Hal lain yang turut hadir di Amerika Serikat adalah model monetisasi yang bersifat disruptif. Berbeda dengan serial TV tradisional Amerika yang mengandalkan langganan kabel atau kesepakatan streaming untuk satu musim penuh, drama mikro menawarkan beberapa episode awal secara gratis dan mengenakan biaya per episode untuk membuka akses ke episode selanjutnya. Siklus produksi yang lebih singkat, dipadukan dengan umpan balik data secara real-time, memungkinkan para kreator untuk melakukan penyesuaian dengan cepat.
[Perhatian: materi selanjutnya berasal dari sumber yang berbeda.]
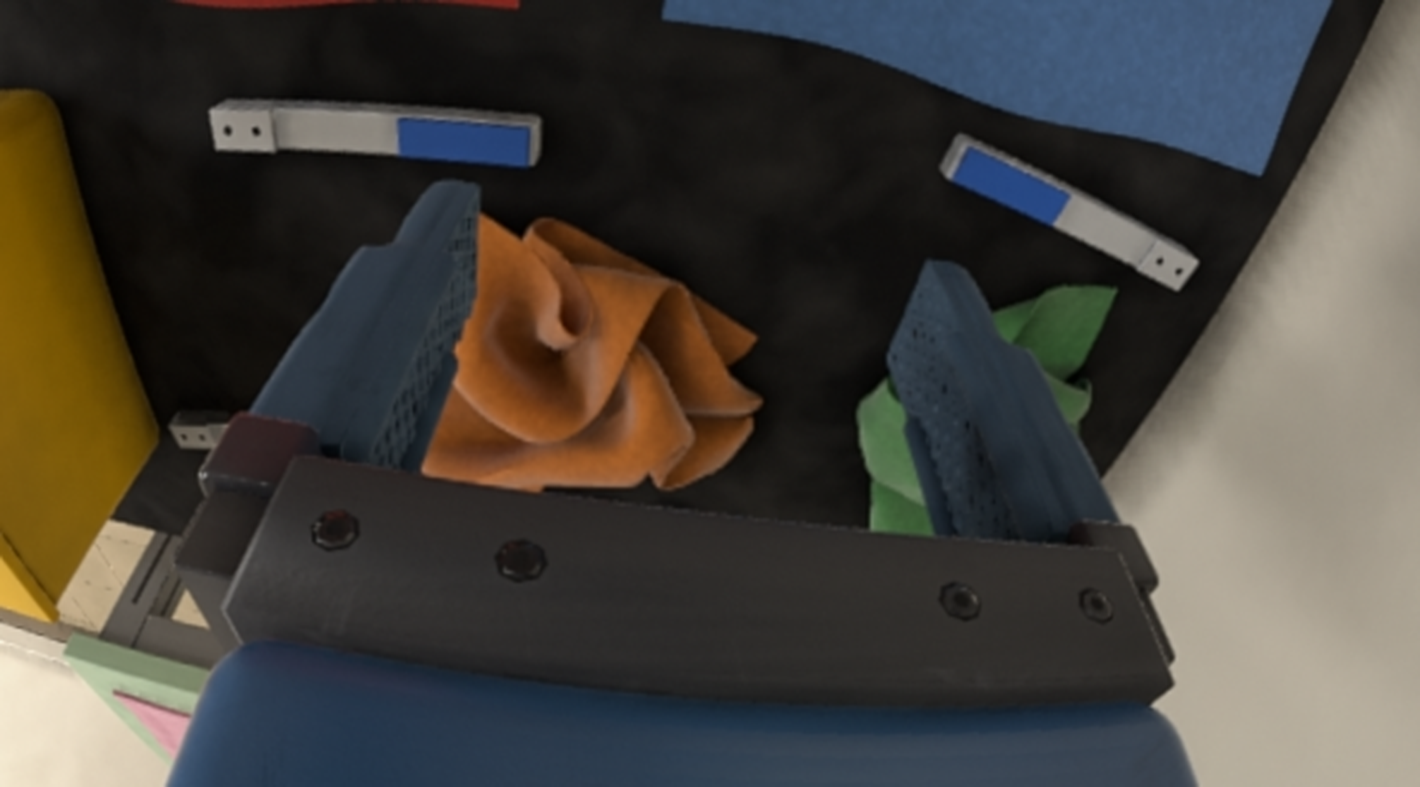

"(Model produksi drama pendek) ini seolah menemukan titik tengah antara anggaran rendah dan anggaran tinggi, serta menciptakan ruang yang tepat untuk menyeimbangkan berbagai aspek tersebut. Menurut saya, ini adalah jembatan yang sangat baik bagi mereka yang ingin menggarap proyek berskala lebih besar. Dengan anggaran terbatas seperti ini, Anda bisa belajar banyak hal dengan sangat cepat mengenai apa yang sebenarnya Anda inginkan dan butuhkan," ujar McKenzie.
Data riset pasar menunjukkan bahwa jumlah pengguna aktif bulanan konten drama berdurasi pendek di Amerika Serikat melonjak dari 26 juta pada tahun 2024 menjadi 66 juta pada tahun 2025. Sektor ini diperkirakan akan menghasilkan pendapatan sekitar 1,5 miliar dolar AS (sekitar 26,32 triliun rupiah) pada tahun 2026, dengan angka tersebut diproyeksikan mendekati 2 miliar dolar AS (sekitar 35,1 triliun rupiah) pada tahun berikutnya.
Studio-studio Hollywood tradisional pun mulai melirik tren ini. Fox Entertainment telah menjalin kemitraan dengan sebuah perusahaan drama pendek untuk merencanakan lebih dari 200 proyek konten layar vertikal. Alur kerja produksi yang terindustrialisasi dan model bisnis yang telah disempurnakan di Tiongkok kini mulai berkembang di luar negeri. Seiring dengan meningkatnya kebutuhan akan efisiensi dan pengendalian biaya, kecerdasan buatan (AI) semakin banyak dilibatkan dalam proses tersebut, sehingga mendorong gelombang ekspansi ini lebih jauh ke dalam ranah kreatif.